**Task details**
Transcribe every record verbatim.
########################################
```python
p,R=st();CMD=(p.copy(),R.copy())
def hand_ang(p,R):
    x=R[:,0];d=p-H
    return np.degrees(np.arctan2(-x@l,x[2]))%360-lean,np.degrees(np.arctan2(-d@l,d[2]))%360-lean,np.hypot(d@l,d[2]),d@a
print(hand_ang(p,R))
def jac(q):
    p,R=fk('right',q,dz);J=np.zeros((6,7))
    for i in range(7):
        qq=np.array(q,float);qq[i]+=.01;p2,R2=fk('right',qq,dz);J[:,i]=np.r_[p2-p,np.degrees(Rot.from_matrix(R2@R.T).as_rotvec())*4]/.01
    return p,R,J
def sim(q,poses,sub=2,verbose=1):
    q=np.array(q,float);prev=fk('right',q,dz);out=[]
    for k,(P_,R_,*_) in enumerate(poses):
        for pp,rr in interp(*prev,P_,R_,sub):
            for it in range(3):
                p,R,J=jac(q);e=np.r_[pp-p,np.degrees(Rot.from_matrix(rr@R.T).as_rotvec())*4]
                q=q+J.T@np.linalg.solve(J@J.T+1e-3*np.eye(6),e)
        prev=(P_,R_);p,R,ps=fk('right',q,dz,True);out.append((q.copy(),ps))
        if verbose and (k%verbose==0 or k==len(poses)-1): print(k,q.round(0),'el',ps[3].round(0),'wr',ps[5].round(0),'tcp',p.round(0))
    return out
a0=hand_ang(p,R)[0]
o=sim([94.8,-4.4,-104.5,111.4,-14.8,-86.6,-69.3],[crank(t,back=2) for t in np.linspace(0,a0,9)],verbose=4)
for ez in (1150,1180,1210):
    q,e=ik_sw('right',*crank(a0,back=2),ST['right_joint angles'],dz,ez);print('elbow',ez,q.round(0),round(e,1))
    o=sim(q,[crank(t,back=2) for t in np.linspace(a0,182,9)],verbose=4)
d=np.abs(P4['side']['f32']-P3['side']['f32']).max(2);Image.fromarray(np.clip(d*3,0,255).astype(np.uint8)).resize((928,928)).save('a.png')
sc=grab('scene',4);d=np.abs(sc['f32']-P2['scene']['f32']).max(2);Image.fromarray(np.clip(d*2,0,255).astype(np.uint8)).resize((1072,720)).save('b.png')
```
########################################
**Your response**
```python
p,R=st();CMD=(p.copy(),R.copy())
def hand_ang(p,R):
    x=R[:,0];d=p-H
    return np.degrees(np.arctan2(-x@l,x[2]))%360-lean,np.degrees(np.arctan2(-d@l,d[2]))%360-lean,np.hypot(d@l,d[2]),d@a
print(hand_ang(p,R))
def jac(q):
    p,R=fk('right',q,dz);J=np.zeros((6,7))
    for i in range(7):
        qq=np.array(q,float);qq[i]+=.01;p2,R2=fk('right',qq,dz);J[:,i]=np.r_[p2-p,np.degrees(Rot.from_matrix(R2@R.T).as_rotvec())*4]/.01
    return p,R,J
def sim(q,poses,sub=2,verbose=1):
    q=np.array(q,float);prev=fk('right',q,dz);out=[]
    for k,(P_,R_,*_) in enumerate(poses):
        for pp,rr in interp(*prev,P_,R_,sub):
            for it in range(3):
                p,R,J=jac(q);e=np.r_[pp-p,np.degrees(Rot.from_matrix(rr@R.T).as_rotvec())*4]
                q=q+J.T@np.linalg.solve(J@J.T+1e-3*np.eye(6),e)
        prev=(P_,R_);p,R,ps=fk('right',q,dz,True);out.append((q.copy(),ps))
        if verbose and (k%verbose==0 or k==len(poses)-1): print(k,q.round(0),'el',ps[3].round(0),'wr',ps[5].round(0),'tcp',p.round(0))
    return out
a0=hand_ang(p,R)[0]
o=sim([94.8,-4.4,-104.5,111.4,-14.8,-86.6,-69.3],[crank(t,back=2) for t in np.linspace(0,a0,9)],verbose=4)
for ez in (1150,1180,1210):
    q,e=ik_sw('right',*crank(a0,back=2),ST['right_joint angles'],dz,ez);print('elbow',ez,q.round(0),round(e,1))
    o=sim(q,[crank(t,back=2) for t in np.linspace(a0,182,9)],verbose=4)
d=np.abs(P4['side']['f32']-P3['side']['f32']).max(2);Image.fromarray(np.clip(d*3,0,255).astype(np.uint8)).resize((928,928)).save('a.png')
sc=grab('scene',4);d=np.abs(sc['f32']-P2['scene']['f32']).max(2);Image.fromarray(np.clip(d*2,0,255).astype(np.uint8)).resize((1072,720)).save('b.png')
```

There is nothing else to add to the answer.